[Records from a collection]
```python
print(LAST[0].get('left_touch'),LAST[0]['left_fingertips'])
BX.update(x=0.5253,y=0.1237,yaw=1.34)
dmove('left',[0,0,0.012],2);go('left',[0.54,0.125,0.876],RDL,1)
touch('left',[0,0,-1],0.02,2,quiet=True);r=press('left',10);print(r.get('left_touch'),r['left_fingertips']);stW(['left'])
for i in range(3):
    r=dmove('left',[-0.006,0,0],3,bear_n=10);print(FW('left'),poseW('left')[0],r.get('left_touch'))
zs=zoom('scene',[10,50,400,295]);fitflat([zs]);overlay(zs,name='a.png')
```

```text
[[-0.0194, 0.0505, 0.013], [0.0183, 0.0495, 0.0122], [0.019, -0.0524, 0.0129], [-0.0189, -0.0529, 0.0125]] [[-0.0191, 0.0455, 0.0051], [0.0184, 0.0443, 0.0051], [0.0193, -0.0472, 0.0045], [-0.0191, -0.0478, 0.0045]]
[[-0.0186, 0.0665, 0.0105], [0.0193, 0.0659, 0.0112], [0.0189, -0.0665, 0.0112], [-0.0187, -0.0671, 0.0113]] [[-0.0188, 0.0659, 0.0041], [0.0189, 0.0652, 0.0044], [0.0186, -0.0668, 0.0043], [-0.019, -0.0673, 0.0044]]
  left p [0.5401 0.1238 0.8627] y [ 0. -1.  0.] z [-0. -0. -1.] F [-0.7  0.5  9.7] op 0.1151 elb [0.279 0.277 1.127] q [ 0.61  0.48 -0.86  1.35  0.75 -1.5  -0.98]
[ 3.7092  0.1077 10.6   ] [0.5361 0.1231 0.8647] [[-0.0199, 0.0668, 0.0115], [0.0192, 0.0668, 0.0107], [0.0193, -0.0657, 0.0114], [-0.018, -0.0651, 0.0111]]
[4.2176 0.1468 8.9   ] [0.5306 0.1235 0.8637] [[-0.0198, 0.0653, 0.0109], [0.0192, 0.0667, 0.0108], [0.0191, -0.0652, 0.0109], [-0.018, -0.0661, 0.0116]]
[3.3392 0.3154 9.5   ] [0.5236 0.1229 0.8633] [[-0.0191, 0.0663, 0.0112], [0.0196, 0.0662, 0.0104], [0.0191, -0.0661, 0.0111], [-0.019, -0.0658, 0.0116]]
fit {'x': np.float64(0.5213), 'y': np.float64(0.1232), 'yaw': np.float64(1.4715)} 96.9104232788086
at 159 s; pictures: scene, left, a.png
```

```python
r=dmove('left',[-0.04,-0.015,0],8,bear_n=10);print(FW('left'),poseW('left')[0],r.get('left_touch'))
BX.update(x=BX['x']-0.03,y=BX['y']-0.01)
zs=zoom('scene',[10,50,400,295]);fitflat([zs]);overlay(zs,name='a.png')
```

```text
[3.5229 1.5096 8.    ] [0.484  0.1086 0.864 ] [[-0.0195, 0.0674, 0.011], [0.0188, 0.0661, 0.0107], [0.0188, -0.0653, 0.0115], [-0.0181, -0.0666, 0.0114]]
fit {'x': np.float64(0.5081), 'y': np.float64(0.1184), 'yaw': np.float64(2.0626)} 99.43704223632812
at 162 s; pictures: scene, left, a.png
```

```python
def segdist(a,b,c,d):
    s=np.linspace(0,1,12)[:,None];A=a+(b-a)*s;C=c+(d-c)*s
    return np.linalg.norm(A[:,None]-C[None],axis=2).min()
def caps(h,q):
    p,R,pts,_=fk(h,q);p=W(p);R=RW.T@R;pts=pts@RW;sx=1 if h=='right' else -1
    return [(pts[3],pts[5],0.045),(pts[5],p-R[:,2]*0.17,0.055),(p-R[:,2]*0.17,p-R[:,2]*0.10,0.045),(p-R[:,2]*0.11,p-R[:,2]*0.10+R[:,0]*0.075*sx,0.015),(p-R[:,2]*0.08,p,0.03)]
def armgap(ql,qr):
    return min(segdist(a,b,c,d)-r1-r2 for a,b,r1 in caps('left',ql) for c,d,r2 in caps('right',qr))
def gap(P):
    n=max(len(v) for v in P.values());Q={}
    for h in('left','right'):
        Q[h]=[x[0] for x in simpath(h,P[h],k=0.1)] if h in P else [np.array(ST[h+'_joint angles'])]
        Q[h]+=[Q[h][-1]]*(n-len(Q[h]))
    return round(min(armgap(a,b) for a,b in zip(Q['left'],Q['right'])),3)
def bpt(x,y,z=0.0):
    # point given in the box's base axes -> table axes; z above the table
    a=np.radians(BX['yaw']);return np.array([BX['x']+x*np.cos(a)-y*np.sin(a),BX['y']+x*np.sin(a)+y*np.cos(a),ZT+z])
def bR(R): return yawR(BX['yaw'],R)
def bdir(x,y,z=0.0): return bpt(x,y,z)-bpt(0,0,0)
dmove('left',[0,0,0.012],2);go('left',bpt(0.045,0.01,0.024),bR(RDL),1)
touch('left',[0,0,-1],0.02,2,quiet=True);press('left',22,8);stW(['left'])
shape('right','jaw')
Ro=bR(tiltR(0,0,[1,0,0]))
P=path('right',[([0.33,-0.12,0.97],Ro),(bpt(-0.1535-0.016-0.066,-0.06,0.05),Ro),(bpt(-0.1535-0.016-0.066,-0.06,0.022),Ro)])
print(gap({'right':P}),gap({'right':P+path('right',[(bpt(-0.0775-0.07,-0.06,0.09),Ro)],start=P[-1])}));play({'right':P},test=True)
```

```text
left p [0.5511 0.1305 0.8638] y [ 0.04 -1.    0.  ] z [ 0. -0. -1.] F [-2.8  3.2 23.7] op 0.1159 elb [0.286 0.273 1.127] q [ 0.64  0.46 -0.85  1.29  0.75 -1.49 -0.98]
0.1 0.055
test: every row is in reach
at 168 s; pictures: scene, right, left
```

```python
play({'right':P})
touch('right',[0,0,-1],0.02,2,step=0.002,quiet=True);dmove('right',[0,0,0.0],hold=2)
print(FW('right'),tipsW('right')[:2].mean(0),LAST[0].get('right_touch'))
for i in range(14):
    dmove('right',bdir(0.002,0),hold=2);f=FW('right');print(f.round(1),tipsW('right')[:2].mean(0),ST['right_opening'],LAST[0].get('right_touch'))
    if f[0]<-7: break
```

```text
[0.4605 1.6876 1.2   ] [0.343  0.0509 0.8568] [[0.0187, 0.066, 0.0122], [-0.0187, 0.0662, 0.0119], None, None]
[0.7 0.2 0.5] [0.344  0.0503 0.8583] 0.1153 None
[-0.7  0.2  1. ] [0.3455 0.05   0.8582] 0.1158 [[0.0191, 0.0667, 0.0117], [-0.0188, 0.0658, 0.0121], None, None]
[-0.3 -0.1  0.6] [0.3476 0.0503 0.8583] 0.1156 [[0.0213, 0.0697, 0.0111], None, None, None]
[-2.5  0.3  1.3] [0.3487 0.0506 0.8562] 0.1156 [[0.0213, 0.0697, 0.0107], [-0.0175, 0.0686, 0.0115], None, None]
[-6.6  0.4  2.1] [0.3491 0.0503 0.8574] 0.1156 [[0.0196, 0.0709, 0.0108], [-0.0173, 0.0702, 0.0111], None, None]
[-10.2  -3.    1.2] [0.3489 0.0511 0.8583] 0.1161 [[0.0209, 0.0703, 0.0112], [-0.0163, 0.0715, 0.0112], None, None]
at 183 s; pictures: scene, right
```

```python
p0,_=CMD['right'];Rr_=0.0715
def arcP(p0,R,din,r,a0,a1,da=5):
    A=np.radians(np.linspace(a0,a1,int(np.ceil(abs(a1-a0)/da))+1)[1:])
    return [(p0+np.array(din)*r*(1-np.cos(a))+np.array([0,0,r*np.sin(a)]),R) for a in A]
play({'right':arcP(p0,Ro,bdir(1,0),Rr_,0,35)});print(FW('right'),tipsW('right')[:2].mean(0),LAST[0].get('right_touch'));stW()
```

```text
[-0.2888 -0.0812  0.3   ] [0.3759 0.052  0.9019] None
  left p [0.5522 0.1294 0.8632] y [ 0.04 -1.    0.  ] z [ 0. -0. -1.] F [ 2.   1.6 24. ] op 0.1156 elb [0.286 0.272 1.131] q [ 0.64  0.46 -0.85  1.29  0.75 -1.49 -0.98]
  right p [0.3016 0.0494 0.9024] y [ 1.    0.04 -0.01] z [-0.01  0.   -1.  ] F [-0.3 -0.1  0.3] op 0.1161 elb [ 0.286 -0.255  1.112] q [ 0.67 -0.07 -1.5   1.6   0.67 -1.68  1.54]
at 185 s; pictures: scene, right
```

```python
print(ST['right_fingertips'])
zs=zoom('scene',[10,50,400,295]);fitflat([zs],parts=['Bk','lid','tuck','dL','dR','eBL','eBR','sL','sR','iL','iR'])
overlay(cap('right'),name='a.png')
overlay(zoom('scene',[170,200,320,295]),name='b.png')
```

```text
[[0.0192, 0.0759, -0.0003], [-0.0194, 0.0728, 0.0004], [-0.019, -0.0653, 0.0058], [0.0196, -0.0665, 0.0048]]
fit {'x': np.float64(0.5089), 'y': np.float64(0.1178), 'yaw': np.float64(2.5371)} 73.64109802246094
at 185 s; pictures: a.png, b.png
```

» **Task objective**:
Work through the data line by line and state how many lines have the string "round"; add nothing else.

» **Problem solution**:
2